Still, Rousseau’s ethic of envy (ressentiment) has had a powerful effect in the modern world. It fueled not only the French Revolution but the Communist revolutions in Russia, China, and elsewhere. In the 20th century alone, class envy led to the slaughter of millions of people. Today, American school children are catechized in class envy in their textbooks and few parents seem to care. Christians are influenced by the ethos of the French Revolution. I was. In university I was taught by some of my professors that some version of socialism was the most just social arrangement. Over time, however, I learned that what I had been taught was not true and that my professors did not really believe what they were telling me. After all, they made a voluntary agreement with the university to trade their skill and labor for a fair-market wage. They formed no commune. They went home to decent houses in middle- or even upper-class neighborhoods in private cars. They talked about a workers paradise but they did not live in one.

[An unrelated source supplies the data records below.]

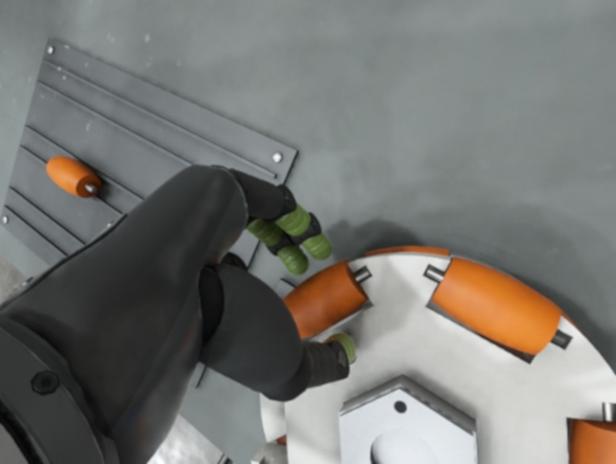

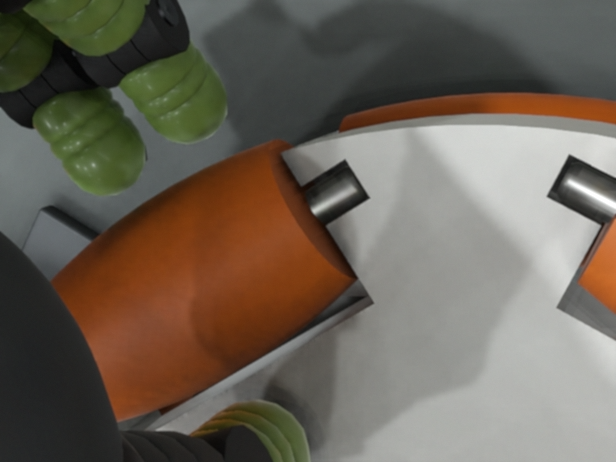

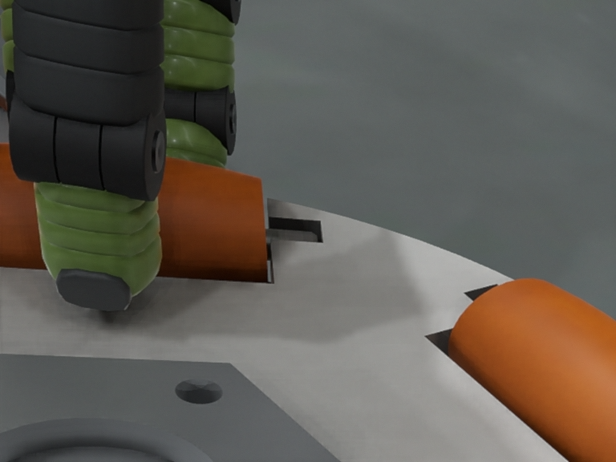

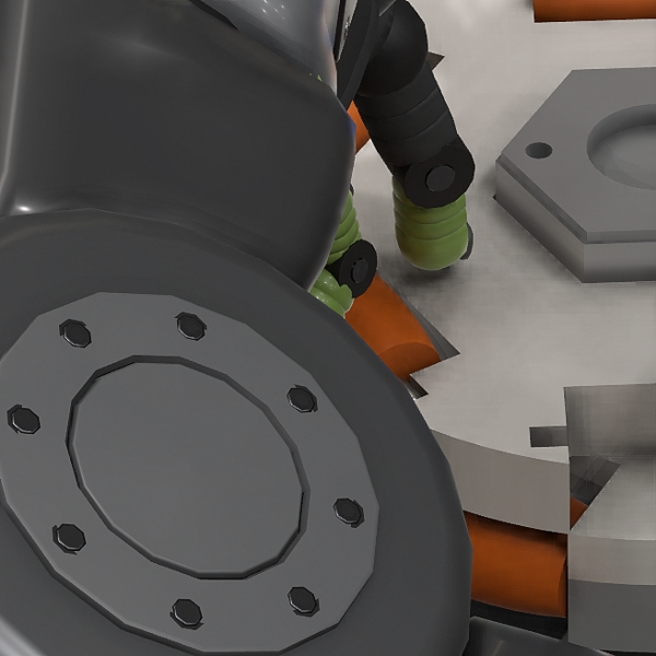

They lived in a nice college-town largely created by entrepreneurial capitalists, who paid the taxes to pave the roads and build the bridges over which the socialists in town drove. Socialism is institutionalized envy.
Even before university I had heard grown ups grumble about how “those businessmen” got their wealth unjustly, by “stealing” it from others. Those grumblers never explained how this process worked. I do not remember a store owner once pointing a firearm at me and demanding my money. I do not remember anyone forcing me to walk into their business. Did the grocery store owner charge exorbitant prices? If so, why did we not go to another grocer? There were several in the neighborhood? In fact, these claims about “those greedy businessmen” could not stand scrutiny. Those complaints were nothing but envy disguised as righteous indignation. We know it is envy and not truth when we see business people, who evidently believe in charging a fair market price for their goods and services, complaining about “evil” businesses. Really? It is just for you to charge a fair-market price (what the market will bear) for your goods and services but the other business person is “evil” for doing the same? How is that not just envy?